The key distinction between (sequence) classification and token classification lies in their output granularity: (sequence) classification produces a single result for an entire input sequence, whereas token classification yields a result for each individual token within the sequence.

Using token classification models as token (outcome) reward models, the usage and supported features are the same as for normal [token classification models](token_classify.md).

--8<-- [start:supported-token-reward-models]

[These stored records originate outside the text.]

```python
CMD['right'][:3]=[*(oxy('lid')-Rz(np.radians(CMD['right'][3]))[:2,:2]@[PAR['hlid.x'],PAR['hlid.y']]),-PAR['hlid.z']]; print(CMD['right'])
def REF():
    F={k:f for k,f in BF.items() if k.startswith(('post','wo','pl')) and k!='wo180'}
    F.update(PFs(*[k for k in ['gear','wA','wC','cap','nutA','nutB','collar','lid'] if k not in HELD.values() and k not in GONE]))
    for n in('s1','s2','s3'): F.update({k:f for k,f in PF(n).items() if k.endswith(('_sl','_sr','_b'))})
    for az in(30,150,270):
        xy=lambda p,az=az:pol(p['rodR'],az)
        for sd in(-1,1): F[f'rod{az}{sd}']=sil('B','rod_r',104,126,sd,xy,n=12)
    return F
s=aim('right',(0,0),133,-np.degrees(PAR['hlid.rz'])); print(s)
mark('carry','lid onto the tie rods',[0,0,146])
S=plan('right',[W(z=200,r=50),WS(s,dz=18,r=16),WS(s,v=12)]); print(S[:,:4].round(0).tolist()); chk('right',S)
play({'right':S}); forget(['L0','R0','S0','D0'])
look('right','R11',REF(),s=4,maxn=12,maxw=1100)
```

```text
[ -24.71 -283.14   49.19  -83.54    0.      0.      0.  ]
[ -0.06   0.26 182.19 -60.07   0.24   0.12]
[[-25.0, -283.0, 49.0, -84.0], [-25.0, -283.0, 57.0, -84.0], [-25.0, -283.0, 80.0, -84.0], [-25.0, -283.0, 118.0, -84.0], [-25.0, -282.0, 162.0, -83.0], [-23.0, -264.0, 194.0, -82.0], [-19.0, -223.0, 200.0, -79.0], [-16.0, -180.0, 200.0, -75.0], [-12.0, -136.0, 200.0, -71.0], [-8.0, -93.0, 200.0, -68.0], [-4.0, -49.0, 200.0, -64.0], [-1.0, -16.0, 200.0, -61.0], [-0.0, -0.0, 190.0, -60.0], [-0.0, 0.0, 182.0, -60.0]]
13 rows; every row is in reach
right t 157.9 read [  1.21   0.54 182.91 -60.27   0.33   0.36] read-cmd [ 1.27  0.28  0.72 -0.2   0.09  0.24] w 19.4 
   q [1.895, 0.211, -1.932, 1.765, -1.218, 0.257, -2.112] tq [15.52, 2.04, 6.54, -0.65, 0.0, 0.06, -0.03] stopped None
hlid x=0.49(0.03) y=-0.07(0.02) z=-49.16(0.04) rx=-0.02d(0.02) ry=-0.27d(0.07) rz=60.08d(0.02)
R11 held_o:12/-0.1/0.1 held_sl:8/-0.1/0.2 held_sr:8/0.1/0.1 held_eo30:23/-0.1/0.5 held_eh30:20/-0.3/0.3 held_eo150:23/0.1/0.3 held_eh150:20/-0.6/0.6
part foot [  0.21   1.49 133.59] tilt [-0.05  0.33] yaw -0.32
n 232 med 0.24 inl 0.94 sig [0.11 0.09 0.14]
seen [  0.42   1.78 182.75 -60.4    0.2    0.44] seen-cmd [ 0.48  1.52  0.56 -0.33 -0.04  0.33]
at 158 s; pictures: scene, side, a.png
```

| Architecture | Models | Example HF Models | [LoRA](../../features/lora.md) | [PP](../../serving/parallelism_scaling.md) |
| ------------ | ------ | ----------------- | -------------------- | ------------------------- |
| `InternLM2ForRewardModel` | InternLM2-based | `internlm/internlm2-1_8b-reward`, `internlm/internlm2-7b-reward`, etc. | ✅︎ | ✅︎ |
| `Qwen2ForRewardModel` | Qwen2-based | `Qwen/Qwen2.5-Math-RM-72B`, etc. | ✅︎ | ✅︎ |
| `*Model`<sup>C</sup>, `*ForCausalLM`<sup>C</sup>, etc. | Generative models | N/A | \* | \* |

<sup>C</sup> Automatically converted into a classification model via `--convert classify`. ([details](./README.md#model-conversion))  

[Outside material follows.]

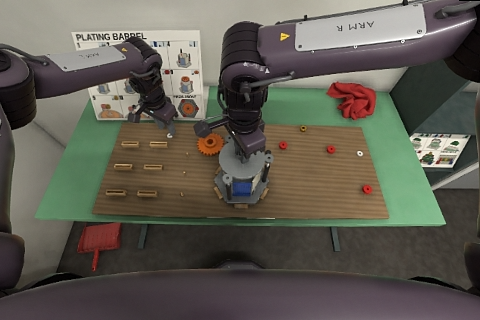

If your model is not in the above list, we will try to automatically convert the model using
[as_seq_cls_model][vllm.model_executor.models.adapters.as_seq_cls_model].

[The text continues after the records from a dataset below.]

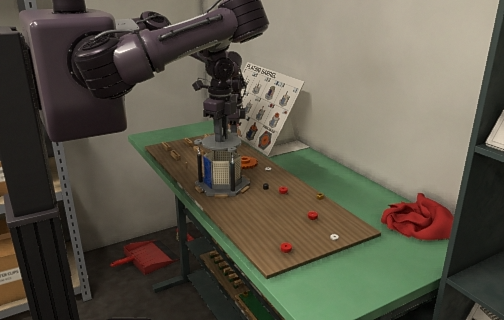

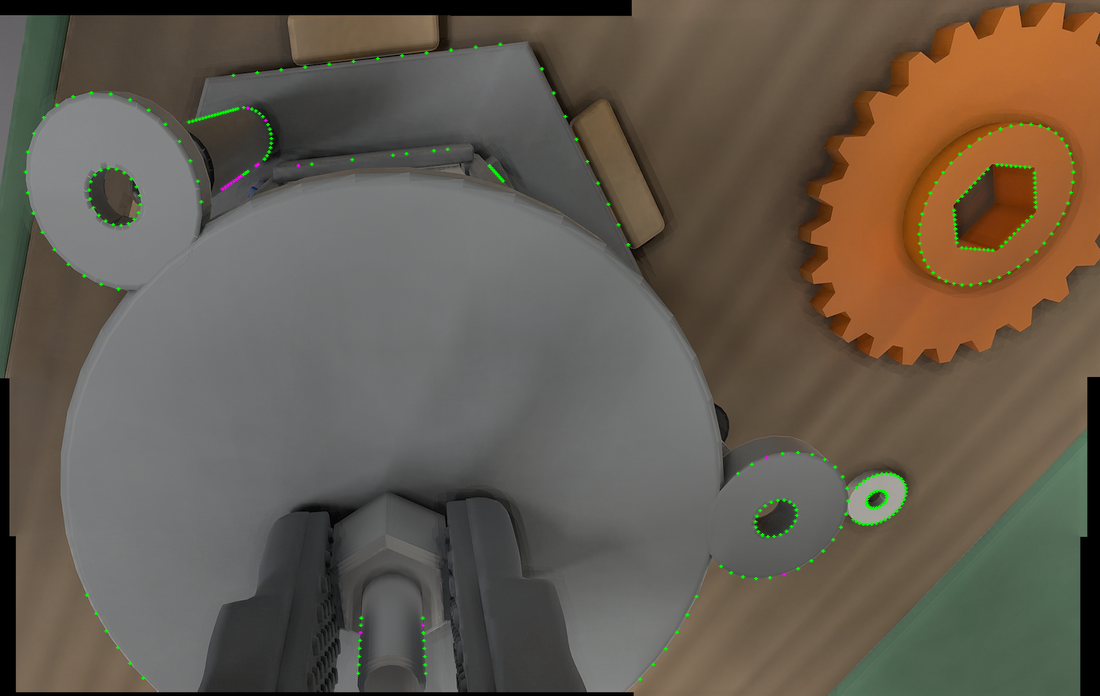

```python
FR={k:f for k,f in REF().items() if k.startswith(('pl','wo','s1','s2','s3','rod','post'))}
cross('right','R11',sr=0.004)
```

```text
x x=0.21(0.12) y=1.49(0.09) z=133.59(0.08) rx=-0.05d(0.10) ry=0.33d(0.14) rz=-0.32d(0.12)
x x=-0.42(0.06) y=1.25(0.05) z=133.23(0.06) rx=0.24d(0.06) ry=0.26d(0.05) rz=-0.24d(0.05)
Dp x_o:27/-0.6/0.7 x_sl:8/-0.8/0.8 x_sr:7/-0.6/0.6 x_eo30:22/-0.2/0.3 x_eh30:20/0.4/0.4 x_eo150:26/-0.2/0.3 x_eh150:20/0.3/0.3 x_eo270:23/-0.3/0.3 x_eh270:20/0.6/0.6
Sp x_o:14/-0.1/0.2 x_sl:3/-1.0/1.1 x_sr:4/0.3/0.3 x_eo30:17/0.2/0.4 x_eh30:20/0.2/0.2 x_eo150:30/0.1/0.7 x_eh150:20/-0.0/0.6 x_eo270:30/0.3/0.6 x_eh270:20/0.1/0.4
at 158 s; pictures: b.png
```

--8<-- [end:supported-token-reward-models]

### Process Reward Models

The process reward models used for evaluating intermediate steps are crucial to achieving the desired outcome.

| Architecture | Models | Example HF Models | [LoRA](../../features/lora.md) | [PP](../../serving/parallelism_scaling.md) |
| ------------ | ------ | ----------------- | -------------------- | ------------------------- |
| `LlamaForCausalLM` | Llama-based | `peiyi9979/math-shepherd-mistral-7b-prm`, etc. | ✅︎ | ✅︎ |
| `Qwen2ForProcessRewardModel` | Qwen2-based | `Qwen/Qwen2.5-Math-PRM-7B`, etc. | ✅︎ | ✅︎ |

!!! important
    For process-supervised reward models such as `peiyi9979/math-shepherd-mistral-7b-prm`, the pooling config should be set explicitly,
    e.g.: `--pooler-config '{"pooling_type": "STEP", "step_tag_id": 123, "returned_token_ids": [456, 789]}'`.

## Offline Inference

### Pooling Parameters

The following [pooling parameters][vllm.PoolingParams] are supported.

```python
--8<-- "vllm/pooling_params.py:common-pooling-params"
--8<-- "vllm/pooling_params.py:classify-pooling-params"
```

### `LLM.encode`

The [encode][vllm.LLM.encode] method is available to all pooling models in vLLM.

- Reward Models

Set `pooling_task="classify"` when using `LLM.encode` for (sequence) (outcome) reward models:

```python
from vllm import LLM

llm = LLM(model="Skywork/Skywork-Reward-V2-Qwen3-0.6B", runner="pooling")
(output,) = llm.encode("Hello, my name is", pooling_task="classify")

data = output.outputs.data
print(f"Data: {data!r}")
```

- Token Reward Models

Set `pooling_task="token_classify"` when using `LLM.encode` for token (outcome) reward models:

```python
from vllm import LLM

llm = LLM(model="internlm/internlm2-1_8b-reward", runner="pooling", trust_remote_code=True)
(output,) = llm.encode("Hello, my name is", pooling_task="token_classify")

data = output.outputs.data
print(f"Data: {data!r}")
```

- Process Reward Models

Set `pooling_task="token_classify"` when using `LLM.encode` for token (outcome) reward models:

```python
from vllm import LLM

llm = LLM(model="Qwen/Qwen2.5-Math-PRM-7B", runner="pooling")
(output,) = llm.encode("Hello, my name is<extra_0><extra_0><extra_0>", pooling_task="token_classify")

data = output.outputs.data
print(f"Data: {data!r}")
```

## Online Serving

Please refer to the [pooling API](README.md#pooling-api). Pooling task corresponding to reward model types refer to the [table above](#summary).